La cohérence du plan d'agglomération franco-valdo-genevois se joue-t-elle dans la Plaine du Loup ?
L’Etat de Genève va bientôt devoir se prononcer sur un projet de construction de 178 logements dans le bas Lully, dans la zone théoriquement sauvée des risques d’inondations suites au travaux de renaturation de l’Aire.
Cette décision est un test pour savoir si le plan d’agglomération franco-valdo-genevois représente une réelle volonté urbanistique pour l’avenir urbain de Genève et de sa région ou n'est qu'une simple gesticulation politicienne supplémentaire.
J’avais défendu le projet des Cherpines car celui-ci était à mon sens cohérent avec ce plan d’agglo qui voulait – c’est comme ça que je l’avais compris en début de législature – construire la ville le long de voies de transports publics performants, comme les lignes de trams et le CEVA. Développement durable oblige.
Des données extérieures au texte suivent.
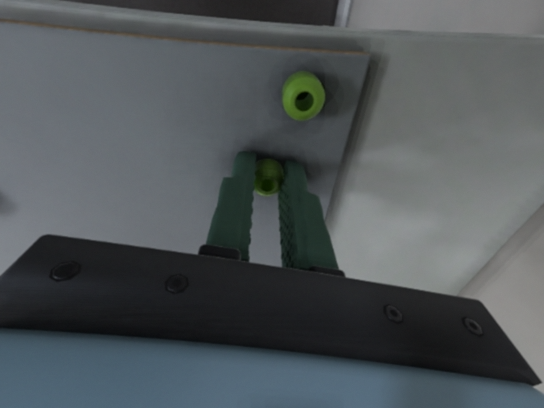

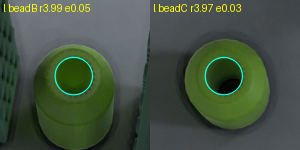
La Genève de la fin du XXIème siècle aurait ainsi ressemblé à une araignée laissant entre ses pattes de larges pénétrantes vertes et autres corridors écologiques parvenant jusqu’au centre historique; dans sa tradition urbaine héritée de Braillard, Genève continuerait à se construire autour des vides qu'elle constitue dans son "maillage vert". Construire aux Cherpine était ainsi cohérent puisqu’un futur tram est appelé à relier le centre-ville à Saint-Julien en passant par les Cherpines et Plan-les-Ouattes.
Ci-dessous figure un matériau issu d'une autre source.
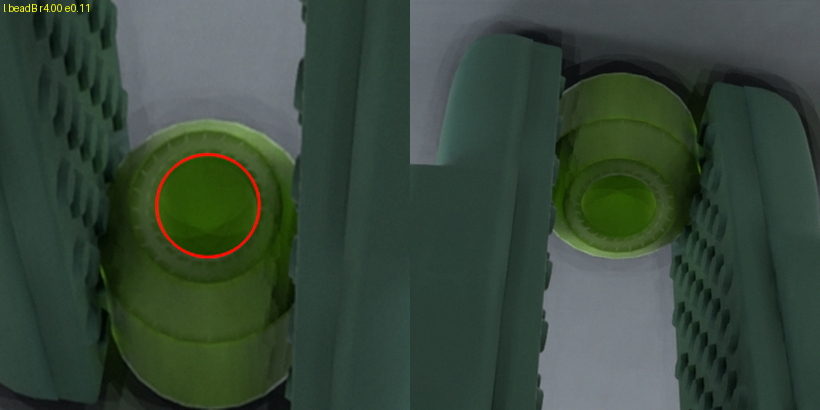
Le projet Jaquenoud prévoit de doubler la population de Lully alors même que le village se trouve en plein milieu de deux "pattes de l’araignée" du shéma de l'agglo, là où justement, à côté de l’Aire renaturée, les espaces agricoles et maraîchers se devraient d’être préservés. Spontanément il me semble qu’un tel développement urbain est contradictoire avec l’esprit du plan d’agglo, du moins celui qui nous avait été présenté dans le temps. Pas selon les magistrats bernésiens : le plan d’agglo, c’est « construire partout où l’on peut ». En matière d'urbanisme je ne suis pas atteint du syndrome de Peter Pan et souhaite sincérement que Genève développe son parc de logements, mais pas « n’importe où c’est possible de le faire ». Sinon à quoi sert de parler d'urbanisme, à quoi sert-il de s'insuger contre le mittage du territoire?
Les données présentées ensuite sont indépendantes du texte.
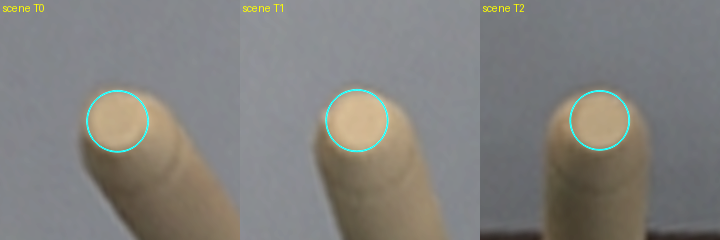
Le Conseil Municipal bernésien ne sera appellé à se prononcer que sur une dérogation en matière de toits plats et une autre sur le nombre de places de parking. En effet, ces deux points du projet dérogent un réglement des construction dont les bases légales sont plus que bancales. Ces dérogations seront bien évidemment votées sans tenir compte des 180 pétitionnaires du quartier très inquiets quant à la mobilité future et l'engorgement déjà existant des voitures sans places de parking, ni de l'oposition formelle que l'AVAL a adressée au DCTI, basée sur bien d'autres entorses que le projet érige à l'encontre de la LCI et autres normes fédérale en matière de construction. En aucun cas un vote positif du Conseil municipal sur les dérogations au règlement des constructions du village ne saurait être considéré comme une approbation du projet en lui-même. Du reste, le Législatif bernésien n'est pas appellé à se prononcer sur le fond, la balle est au DCTI.
Ce dernier aura à juger si le projet de construction respecte le bâti existant (décrochements en plan et en élévation, des couverts, appentis, escaliers extérieurs, etc.), si l’indice d’utilisation du sol, plus de deux fois supérieur à celui d'une zone 4b protégée est acceptable, si le trafic induit est supportable dans ce tissus urbain enclavé, si les gabarits sont conformes (4 niveaux, alors que tout autour on est à 3 niveaux), etc. Il reviendra au DCTI de juger de l'opportunité de construire autant de logements avec une telle densité sur une zone complètement enclavée dans des serres industrielles – la ZAS – dans un cul-de-sac de voiries (la frontière est à 300 mètres) et à fleur de nappe phréatique.
Les habitants du bas Lully sont suspendus à la décision du service d'urbanisme du Canton, espérant que ce dernier se rende sur place pour constater la relative démesure du projet dans un tel contexte et suggérer ainsi au maître d'oeuvre qu'un étage de moins serait une solution envisageable pour tous. Pour les Genevois, la décision du DCTI dira s’il existe une cohérence dans la volonté du plan d'agglo, et si l'urbanisme réel du Canton doit se limiter, pour un siècle encore, à la somme arithmétique des politiques des petits copains de toutes les communes du canton.